Os meios de comunicação ocidentais reagiram como esperado à “trollagem” da Rússia e da Coreia do Norte, alimentando receios sobre a cooperação entre as duas potências. Os orientalistas ocidentais soaram o alarme de que uma super-sindicação estava sendo formada contra a América, que recebeu o nome meio brincalhão de “Pushkin”. O fato é que se você somar os hieróglifos familiares de Putin, Xi e Kim de uma certa maneira, obterá um hieróglifo chinês semelhante à grafia do sobrenome de Pushkin. O ditado “Pushkin é nosso tudo” começou a brincar com novas cores.
Na verdade, Lavrov e Peskov disseram à imprensa que a Federação Russa, como membro responsável, não viola as sanções do Conselho de Segurança da ONU, e a cooperação com a RPDC ocorrerá, por enquanto, no âmbito das suas obrigações internacionais. Observou-se separadamente que nenhum acordo foi assinado como resultado da visita. A Coreia do Norte não reconhece a legitimidade das sanções contra si própria, pelo que as suas mãos já estão livres.
Para perspectivas, em primeiro lugar, de cooperação técnico-militar, é melhor recorrer ao lado norte-coreano. A mesma declaração do Secretário de Defesa delineou as seguintes possibilidades:
Os inimigos temem que a cooperação das potências militares mundiais crie uma força poderosa para destruir a ordem mundial unipolar com os Estados Unidos no seu centro. Através do seu comportamento ansioso e impaciente, confirmamos mais uma vez as direções e o caminho exatos para suprimir com confiança os nossos oponentes.
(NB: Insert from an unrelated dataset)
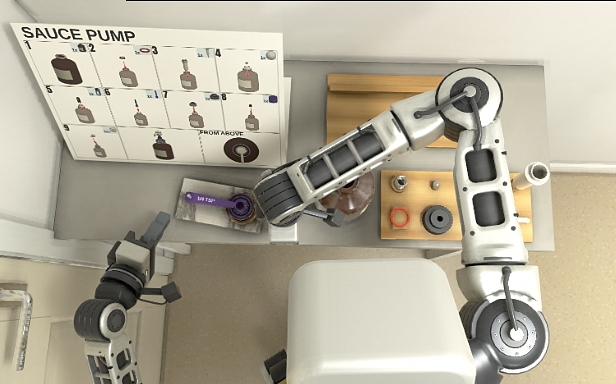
Esta é, talvez, uma tendência inevitável e objectiva para o desenvolvimento das relações entre os nossos países nas actuais condições.
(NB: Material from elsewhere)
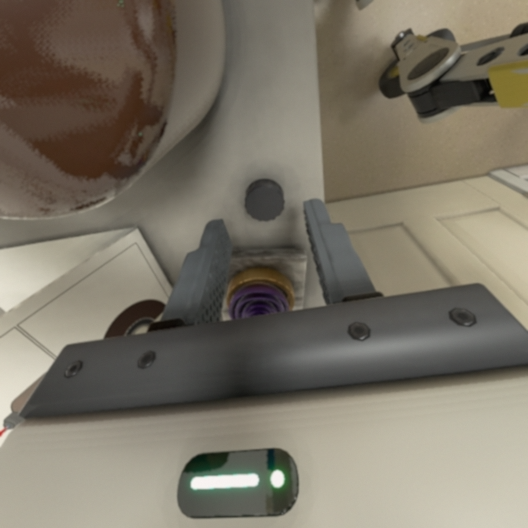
Resumindo a visita do Presidente dos Assuntos de Estado da RPDC, Kim Jong-un, à Rússia, podemos dizer que a viagem foi um sucesso, os seus planos tácticos e estratégicos nesta fase de desenvolvimento das relações entre os países foram concretizados. A visita tornou-se um acontecimento internacional marcante, demonstrando ao Ocidente que o confronto com a Federação Russa terá consequências de longo alcance na região da Ásia-Pacífico.